How would one learn chemistry if not firsthand, in the lab, with chemicals and test tubes? Math also, if you learned it off of a video or book, and you get the wrong answer, you must find your own mistake, if you fail to do that, you learn it the wrong way and fail even further. Certain skills must have the human supervision so as to properly develop the skill, such as in your guitar example.
If I consider the theory of multiple intelligences, it would lead me to believe that ‘book learning’ would be enough for some people and not appropriate for others.
it varies from person to person, because we have different ways of learning.
for physical things, I think face-to-face learning works better. for writing (something that interests me a lot) which has to do with training your mind, a book works as well as probably better. for things which take five to ten minutes to learn then I think a book would also suffice.
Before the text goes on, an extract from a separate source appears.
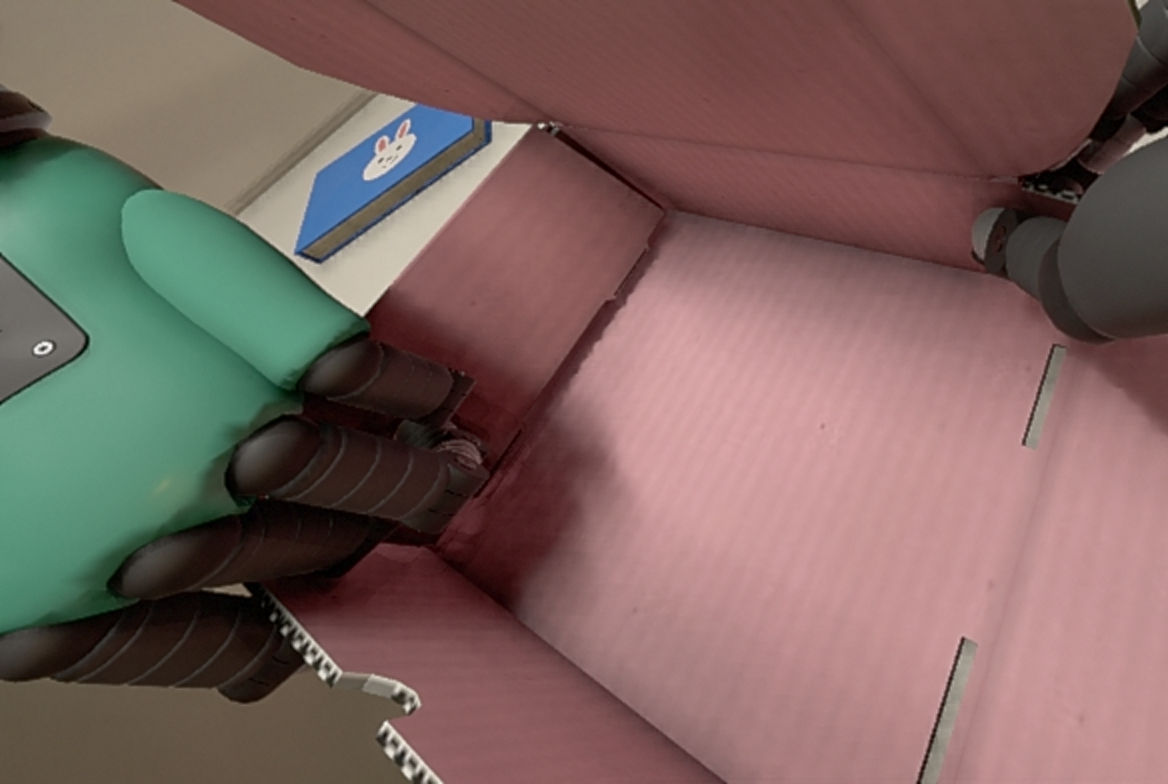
The one thing that a stored tutor can’t do (currently) is give feedback. That’s pretty much all a teacher actually does anyway, apart from organise information.
I agree. There no replacement for human guidance.
We need both types of information – one kind is stored in documents and the other kind is transmitted orally. Documents enable the exchange of data from one generation to the next. But there is more to learning than what is in books. It is the teacher that relates the simple absorption of information to the business of creating knowledge. One can learn needlework, for example, from a textbook: but some of its skills cannot be learned from books. Like always having a thimble: I was never taught how to use a thimble and to this day I cannot use one. It has impacted adversely on my sewing skills.
Yeah, but I think there is something to a wild culture. An american indian adolescent from the seventeenth century would probably last way longer in a survival situation then many of us super informed 21st century types. Since we can get thrown into that situation at any given moment which culture is better off?
I had a hard time accepting your idea when I was in high schol science. We were required to perform so-called ‘experiements’ to prove various hypotheses. I thought they were just exercises in futility, because the proofs already existed. My father explained to me that until we actually experienced the same revelations the early scientists experienced, we couldn’t ‘know’ the subject.
Dad used himself as an example. His parents and brothers were all musically inclined. He learned all the mechanical skills necessary to play the piano and the french horn, but he could never fully ‘create’ music. He believed that has to be an inborn talent.
@YARNLADY Agree with you and your father on that. I can play the music as wriiten on the page at the correct tempo, but it is no more artistic than rebuilding an engine following the tech manual.
@stranger_in_a_strange_land the ability to play is a genuine talent in itself though, and one that many people, including myself would LOVE to have but don’t, you have a gift don’t doubt it <hugs>
I agree with my fellow jellies, being taught by a real person is so much better than reading a book/watching a dvd etc. I could have learned how to make soup from reading a recipe book, but in my head I have all of these wonderful memories of watching my Gran make soup. The smells from wonderful homemade stocks, the colours of the vegetables while she chopped them and chatted away to me. The smell of chicken soup, as only she could make it, with rice because she knew I loved it so much, coming from the kitchen when i was ill, and knowing that she’d be upstairs soon with some soup and a hug. I make soup now, but when I cook it I think of her, and the stories she told me while she cooked. Can’t get that from a book.
Everyone has different learning styles , that is why you might need a teacher in person to assist you.